Saham Citizens Financial, yang mengalahkan estimasi kuartal pertama di garis atas dan bawah pada Selasa pagi melonjak 6,8%. Saham JPMorgan juga melesat lebih dari 2%.

Selain saham bank, beberapa saham sektor teknologi dan media juga positif pada Selasa kemarin. Saham Disney dan Netflix melonjak 3,2%, sedangkan saham Microsoft melesat 1,7%, dan saham Alphabet (induk Google) melaju 1,8%.

Saham Hasbro melompat sekitar 5%, sekalipun perusahaan mainan tersebut mencetak laba bersih kuartal I-2022 yang lebih lemah dari ekspektasi secara kuartalan. Pasalnya, pendapatan perseroan masih sesuai ekspektasi pasar. Saham militer Lockheed Martin anjlok sekitar 1,6%.

Pasar juga memantau kenaikan imbal hasil (yield) obligasi pemerintah AS (US Treasury). Yield Treasury tenor 10 tahun yang menjadi acuan pasar menguat ke level 2,92%.

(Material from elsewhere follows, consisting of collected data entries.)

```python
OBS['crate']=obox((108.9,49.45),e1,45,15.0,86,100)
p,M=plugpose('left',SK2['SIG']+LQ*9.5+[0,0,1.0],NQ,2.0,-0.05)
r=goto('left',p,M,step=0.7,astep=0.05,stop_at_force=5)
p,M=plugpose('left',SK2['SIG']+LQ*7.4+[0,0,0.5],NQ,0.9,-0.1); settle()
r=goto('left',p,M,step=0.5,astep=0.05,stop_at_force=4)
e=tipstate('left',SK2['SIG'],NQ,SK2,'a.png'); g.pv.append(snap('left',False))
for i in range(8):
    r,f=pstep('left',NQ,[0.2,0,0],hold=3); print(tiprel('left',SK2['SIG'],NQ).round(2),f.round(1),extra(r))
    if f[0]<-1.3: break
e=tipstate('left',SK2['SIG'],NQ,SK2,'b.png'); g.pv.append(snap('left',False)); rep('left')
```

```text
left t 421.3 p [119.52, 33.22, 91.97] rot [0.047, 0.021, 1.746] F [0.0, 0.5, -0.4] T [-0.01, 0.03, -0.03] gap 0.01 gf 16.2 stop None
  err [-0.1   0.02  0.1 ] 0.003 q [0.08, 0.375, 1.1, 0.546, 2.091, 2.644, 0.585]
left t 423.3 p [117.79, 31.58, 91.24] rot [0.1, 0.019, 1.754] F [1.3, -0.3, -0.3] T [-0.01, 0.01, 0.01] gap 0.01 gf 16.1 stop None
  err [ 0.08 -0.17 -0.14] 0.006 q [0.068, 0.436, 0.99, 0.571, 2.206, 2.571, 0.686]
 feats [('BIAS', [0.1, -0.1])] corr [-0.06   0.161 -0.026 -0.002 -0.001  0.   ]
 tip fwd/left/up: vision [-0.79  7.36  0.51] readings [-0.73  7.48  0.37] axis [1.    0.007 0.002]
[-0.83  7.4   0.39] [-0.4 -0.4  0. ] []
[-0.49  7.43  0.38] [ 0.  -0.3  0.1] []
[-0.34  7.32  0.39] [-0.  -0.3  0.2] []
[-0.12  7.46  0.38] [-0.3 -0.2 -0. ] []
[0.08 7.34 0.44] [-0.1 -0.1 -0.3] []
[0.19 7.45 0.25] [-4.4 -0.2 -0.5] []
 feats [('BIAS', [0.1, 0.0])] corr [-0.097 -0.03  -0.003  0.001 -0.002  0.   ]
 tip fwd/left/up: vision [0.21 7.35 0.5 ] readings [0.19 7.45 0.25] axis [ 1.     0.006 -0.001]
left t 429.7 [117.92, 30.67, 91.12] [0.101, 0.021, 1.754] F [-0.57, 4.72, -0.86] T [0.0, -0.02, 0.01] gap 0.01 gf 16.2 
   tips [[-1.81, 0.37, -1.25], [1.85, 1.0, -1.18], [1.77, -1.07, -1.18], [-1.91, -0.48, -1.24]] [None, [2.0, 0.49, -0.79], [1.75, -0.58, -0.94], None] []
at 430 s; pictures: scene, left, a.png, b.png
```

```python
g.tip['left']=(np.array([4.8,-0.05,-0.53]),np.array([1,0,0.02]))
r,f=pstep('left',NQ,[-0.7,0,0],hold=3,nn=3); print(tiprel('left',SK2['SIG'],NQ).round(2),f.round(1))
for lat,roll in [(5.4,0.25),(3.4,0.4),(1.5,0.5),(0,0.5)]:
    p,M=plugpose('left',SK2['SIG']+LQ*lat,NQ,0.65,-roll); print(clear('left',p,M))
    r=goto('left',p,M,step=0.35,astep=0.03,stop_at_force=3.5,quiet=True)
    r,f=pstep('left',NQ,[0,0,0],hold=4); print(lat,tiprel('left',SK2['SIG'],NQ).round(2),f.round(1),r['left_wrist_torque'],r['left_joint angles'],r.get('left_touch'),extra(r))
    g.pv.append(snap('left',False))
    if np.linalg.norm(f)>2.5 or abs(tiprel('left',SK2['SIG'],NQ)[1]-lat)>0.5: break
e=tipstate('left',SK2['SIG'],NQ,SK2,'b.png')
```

Hal ini memicu ekspektasi bahwa bank sentral AS (Federal Reserve/The Fed) akan menaikkan suku bunganya secara drastis.

Kecemasan seputar kenaikan suku bunga acuan memicu volatilitas tinggi di pasar obligasi yang memperberat saham dalam beberapa pekan terakhir.

Sementara itu, data izin pembangunan perumahan baru pada Maret lalu dilaporkan lebih tinggi dari ekspektasi pasar dalam polling Dow Jones. Itu tampaknya meningkatkan saham homebuilder, dengan D.R. Horton naik 3,9%.

"Sejauh ini data ekonomi telah bertahan cukup baik, jadi ada beberapa kekuatan yang mendasari meskipun kekhawatiran resesi tumbuh dan suara tentang perlambatan ekonomi semakin keras," kata Angelo Kourkafas, ahli strategi investasi di Edward Jones, dilansir dari CNBC International.

Di lain sisi, saham perjalanan juga berkinerja baik setelah aturan wajib masker untuk perjalanan udara dicabut menyusul keputusan pengadilan setempat pada Senin lalu. Saham American Airlines melonjak lebih dari 5%, sementara United naik 4,5%.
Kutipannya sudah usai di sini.